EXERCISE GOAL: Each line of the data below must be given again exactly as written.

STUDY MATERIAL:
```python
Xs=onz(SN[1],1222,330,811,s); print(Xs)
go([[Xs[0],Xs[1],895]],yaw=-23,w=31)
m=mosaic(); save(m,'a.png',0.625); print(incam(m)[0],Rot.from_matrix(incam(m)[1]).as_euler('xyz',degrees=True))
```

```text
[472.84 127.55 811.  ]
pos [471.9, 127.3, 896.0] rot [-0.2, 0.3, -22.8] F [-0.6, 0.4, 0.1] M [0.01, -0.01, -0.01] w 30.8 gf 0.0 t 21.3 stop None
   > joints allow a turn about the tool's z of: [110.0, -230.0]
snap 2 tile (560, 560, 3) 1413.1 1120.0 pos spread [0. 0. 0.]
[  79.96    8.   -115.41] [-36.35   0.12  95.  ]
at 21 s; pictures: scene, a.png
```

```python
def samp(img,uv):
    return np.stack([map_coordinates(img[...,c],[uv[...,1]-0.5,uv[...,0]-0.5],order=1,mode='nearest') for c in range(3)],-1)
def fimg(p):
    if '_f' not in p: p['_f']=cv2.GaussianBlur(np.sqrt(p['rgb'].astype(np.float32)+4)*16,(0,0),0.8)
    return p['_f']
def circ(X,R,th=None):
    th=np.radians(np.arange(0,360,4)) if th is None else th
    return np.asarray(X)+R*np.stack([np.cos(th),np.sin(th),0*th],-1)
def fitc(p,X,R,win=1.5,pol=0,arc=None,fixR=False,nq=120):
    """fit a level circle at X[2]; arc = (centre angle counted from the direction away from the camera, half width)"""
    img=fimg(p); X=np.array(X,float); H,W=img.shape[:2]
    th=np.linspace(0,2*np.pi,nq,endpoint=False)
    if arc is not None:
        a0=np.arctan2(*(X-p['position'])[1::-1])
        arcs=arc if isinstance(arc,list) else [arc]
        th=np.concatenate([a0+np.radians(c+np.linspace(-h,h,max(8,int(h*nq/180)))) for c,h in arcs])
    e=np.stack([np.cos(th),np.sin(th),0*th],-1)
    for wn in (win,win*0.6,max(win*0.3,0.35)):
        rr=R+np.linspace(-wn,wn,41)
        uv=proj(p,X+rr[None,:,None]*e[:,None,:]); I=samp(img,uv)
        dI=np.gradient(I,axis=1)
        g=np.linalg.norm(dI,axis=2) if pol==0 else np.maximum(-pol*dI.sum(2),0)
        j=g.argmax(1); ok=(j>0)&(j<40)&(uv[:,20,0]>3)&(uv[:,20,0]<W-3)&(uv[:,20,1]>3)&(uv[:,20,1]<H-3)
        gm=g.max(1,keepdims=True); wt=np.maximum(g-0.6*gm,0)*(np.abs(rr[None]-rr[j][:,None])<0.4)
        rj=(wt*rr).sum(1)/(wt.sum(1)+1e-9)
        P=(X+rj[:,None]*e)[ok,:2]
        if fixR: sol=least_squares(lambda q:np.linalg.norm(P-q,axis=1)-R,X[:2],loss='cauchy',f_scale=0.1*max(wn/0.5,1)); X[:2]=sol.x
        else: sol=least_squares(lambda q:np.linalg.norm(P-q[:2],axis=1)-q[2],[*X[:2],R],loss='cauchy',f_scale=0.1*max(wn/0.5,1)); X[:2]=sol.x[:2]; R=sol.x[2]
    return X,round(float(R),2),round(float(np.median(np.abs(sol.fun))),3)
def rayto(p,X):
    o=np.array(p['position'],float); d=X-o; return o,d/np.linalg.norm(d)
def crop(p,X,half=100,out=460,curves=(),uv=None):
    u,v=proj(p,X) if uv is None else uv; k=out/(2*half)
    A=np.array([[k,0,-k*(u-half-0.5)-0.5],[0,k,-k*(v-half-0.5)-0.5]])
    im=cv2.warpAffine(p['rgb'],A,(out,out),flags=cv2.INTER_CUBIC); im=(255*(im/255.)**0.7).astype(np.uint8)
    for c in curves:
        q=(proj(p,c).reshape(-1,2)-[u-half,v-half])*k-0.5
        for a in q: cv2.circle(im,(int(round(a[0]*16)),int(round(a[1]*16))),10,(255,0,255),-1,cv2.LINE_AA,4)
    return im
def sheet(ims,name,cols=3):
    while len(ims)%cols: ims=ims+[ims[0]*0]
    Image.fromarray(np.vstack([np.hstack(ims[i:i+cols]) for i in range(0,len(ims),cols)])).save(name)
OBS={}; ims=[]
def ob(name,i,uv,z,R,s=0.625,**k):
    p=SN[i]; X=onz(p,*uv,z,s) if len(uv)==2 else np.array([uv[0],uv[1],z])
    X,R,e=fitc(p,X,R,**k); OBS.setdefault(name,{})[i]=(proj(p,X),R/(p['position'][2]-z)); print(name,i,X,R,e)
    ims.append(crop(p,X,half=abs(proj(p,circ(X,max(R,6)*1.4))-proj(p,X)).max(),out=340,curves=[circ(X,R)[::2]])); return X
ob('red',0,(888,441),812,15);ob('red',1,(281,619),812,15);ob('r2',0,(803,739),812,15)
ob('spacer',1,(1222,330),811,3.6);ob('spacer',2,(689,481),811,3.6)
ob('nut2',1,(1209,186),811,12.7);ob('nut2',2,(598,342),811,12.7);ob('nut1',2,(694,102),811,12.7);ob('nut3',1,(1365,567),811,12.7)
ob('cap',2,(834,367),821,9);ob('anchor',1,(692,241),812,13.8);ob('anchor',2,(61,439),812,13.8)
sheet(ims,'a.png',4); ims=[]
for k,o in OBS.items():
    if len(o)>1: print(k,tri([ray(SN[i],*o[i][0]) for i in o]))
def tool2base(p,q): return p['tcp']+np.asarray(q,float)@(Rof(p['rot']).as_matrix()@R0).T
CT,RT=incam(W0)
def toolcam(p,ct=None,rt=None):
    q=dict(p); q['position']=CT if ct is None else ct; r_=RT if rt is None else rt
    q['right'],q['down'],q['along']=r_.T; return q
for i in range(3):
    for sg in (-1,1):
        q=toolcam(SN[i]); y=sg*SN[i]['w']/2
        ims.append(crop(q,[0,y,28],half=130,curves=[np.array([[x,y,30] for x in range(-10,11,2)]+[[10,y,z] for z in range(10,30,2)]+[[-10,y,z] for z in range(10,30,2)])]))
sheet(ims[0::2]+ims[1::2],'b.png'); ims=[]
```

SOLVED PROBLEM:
```python
Xs=onz(SN[1],1222,330,811,s); print(Xs)
go([[Xs[0],Xs[1],895]],yaw=-23,w=31)
m=mosaic(); save(m,'a.png',0.625); print(incam(m)[0],Rot.from_matrix(incam(m)[1]).as_euler('xyz',degrees=True))
```

```text
[472.84 127.55 811.  ]
pos [471.9, 127.3, 896.0] rot [-0.2, 0.3, -22.8] F [-0.6, 0.4, 0.1] M [0.01, -0.01, -0.01] w 30.8 gf 0.0 t 21.3 stop None
   > joints allow a turn about the tool's z of: [110.0, -230.0]
snap 2 tile (560, 560, 3) 1413.1 1120.0 pos spread [0. 0. 0.]
[  79.96    8.   -115.41] [-36.35   0.12  95.  ]
at 21 s; pictures: scene, a.png
```

```python
def samp(img,uv):
    return np.stack([map_coordinates(img[...,c],[uv[...,1]-0.5,uv[...,0]-0.5],order=1,mode='nearest') for c in range(3)],-1)
def fimg(p):
    if '_f' not in p: p['_f']=cv2.GaussianBlur(np.sqrt(p['rgb'].astype(np.float32)+4)*16,(0,0),0.8)
    return p['_f']
def circ(X,R,th=None):
    th=np.radians(np.arange(0,360,4)) if th is None else th
    return np.asarray(X)+R*np.stack([np.cos(th),np.sin(th),0*th],-1)
def fitc(p,X,R,win=1.5,pol=0,arc=None,fixR=False,nq=120):
    """fit a level circle at X[2]; arc = (centre angle counted from the direction away from the camera, half width)"""
    img=fimg(p); X=np.array(X,float); H,W=img.shape[:2]
    th=np.linspace(0,2*np.pi,nq,endpoint=False)
    if arc is not None:
        a0=np.arctan2(*(X-p['position'])[1::-1])
        arcs=arc if isinstance(arc,list) else [arc]
        th=np.concatenate([a0+np.radians(c+np.linspace(-h,h,max(8,int(h*nq/180)))) for c,h in arcs])
    e=np.stack([np.cos(th),np.sin(th),0*th],-1)
    for wn in (win,win*0.6,max(win*0.3,0.35)):
        rr=R+np.linspace(-wn,wn,41)
        uv=proj(p,X+rr[None,:,None]*e[:,None,:]); I=samp(img,uv)
        dI=np.gradient(I,axis=1)
        g=np.linalg.norm(dI,axis=2) if pol==0 else np.maximum(-pol*dI.sum(2),0)
        j=g.argmax(1); ok=(j>0)&(j<40)&(uv[:,20,0]>3)&(uv[:,20,0]<W-3)&(uv[:,20,1]>3)&(uv[:,20,1]<H-3)
        gm=g.max(1,keepdims=True); wt=np.maximum(g-0.6*gm,0)*(np.abs(rr[None]-rr[j][:,None])<0.4)
        rj=(wt*rr).sum(1)/(wt.sum(1)+1e-9)
        P=(X+rj[:,None]*e)[ok,:2]
        if fixR: sol=least_squares(lambda q:np.linalg.norm(P-q,axis=1)-R,X[:2],loss='cauchy',f_scale=0.1*max(wn/0.5,1)); X[:2]=sol.x
        else: sol=least_squares(lambda q:np.linalg.norm(P-q[:2],axis=1)-q[2],[*X[:2],R],loss='cauchy',f_scale=0.1*max(wn/0.5,1)); X[:2]=sol.x[:2]; R=sol.x[2]
    return X,round(float(R),2),round(float(np.median(np.abs(sol.fun))),3)
def rayto(p,X):
    o=np.array(p['position'],float); d=X-o; return o,d/np.linalg.norm(d)
def crop(p,X,half=100,out=460,curves=(),uv=None):
    u,v=proj(p,X) if uv is None else uv; k=out/(2*half)
    A=np.array([[k,0,-k*(u-half-0.5)-0.5],[0,k,-k*(v-half-0.5)-0.5]])
    im=cv2.warpAffine(p['rgb'],A,(out,out),flags=cv2.INTER_CUBIC); im=(255*(im/255.)**0.7).astype(np.uint8)
    for c in curves:
        q=(proj(p,c).reshape(-1,2)-[u-half,v-half])*k-0.5
        for a in q: cv2.circle(im,(int(round(a[0]*16)),int(round(a[1]*16))),10,(255,0,255),-1,cv2.LINE_AA,4)
    return im
def sheet(ims,name,cols=3):
    while len(ims)%cols: ims=ims+[ims[0]*0]
    Image.fromarray(np.vstack([np.hstack(ims[i:i+cols]) for i in range(0,len(ims),cols)])).save(name)
OBS={}; ims=[]
def ob(name,i,uv,z,R,s=0.625,**k):
    p=SN[i]; X=onz(p,*uv,z,s) if len(uv)==2 else np.array([uv[0],uv[1],z])
    X,R,e=fitc(p,X,R,**k); OBS.setdefault(name,{})[i]=(proj(p,X),R/(p['position'][2]-z)); print(name,i,X,R,e)
    ims.append(crop(p,X,half=abs(proj(p,circ(X,max(R,6)*1.4))-proj(p,X)).max(),out=340,curves=[circ(X,R)[::2]])); return X
ob('red',0,(888,441),812,15);ob('red',1,(281,619),812,15);ob('r2',0,(803,739),812,15)
ob('spacer',1,(1222,330),811,3.6);ob('spacer',2,(689,481),811,3.6)
ob('nut2',1,(1209,186),811,12.7);ob('nut2',2,(598,342),811,12.7);ob('nut1',2,(694,102),811,12.7);ob('nut3',1,(1365,567),811,12.7)
ob('cap',2,(834,367),821,9);ob('anchor',1,(692,241),812,13.8);ob('anchor',2,(61,439),812,13.8)
sheet(ims,'a.png',4); ims=[]
for k,o in OBS.items():
    if len(o)>1: print(k,tri([ray(SN[i],*o[i][0]) for i in o]))
def tool2base(p,q): return p['tcp']+np.asarray(q,float)@(Rof(p['rot']).as_matrix()@R0).T
CT,RT=incam(W0)
def toolcam(p,ct=None,rt=None):
    q=dict(p); q['position']=CT if ct is None else ct; r_=RT if rt is None else rt
    q['right'],q['down'],q['along']=r_.T; return q
for i in range(3):
    for sg in (-1,1):
        q=toolcam(SN[i]); y=sg*SN[i]['w']/2
        ims.append(crop(q,[0,y,28],half=130,curves=[np.array([[x,y,30] for x in range(-10,11,2)]+[[10,y,z] for z in range(10,30,2)]+[[-10,y,z] for z in range(10,30,2)])]))
sheet(ims[0::2]+ims[1::2],'b.png'); ims=[]
```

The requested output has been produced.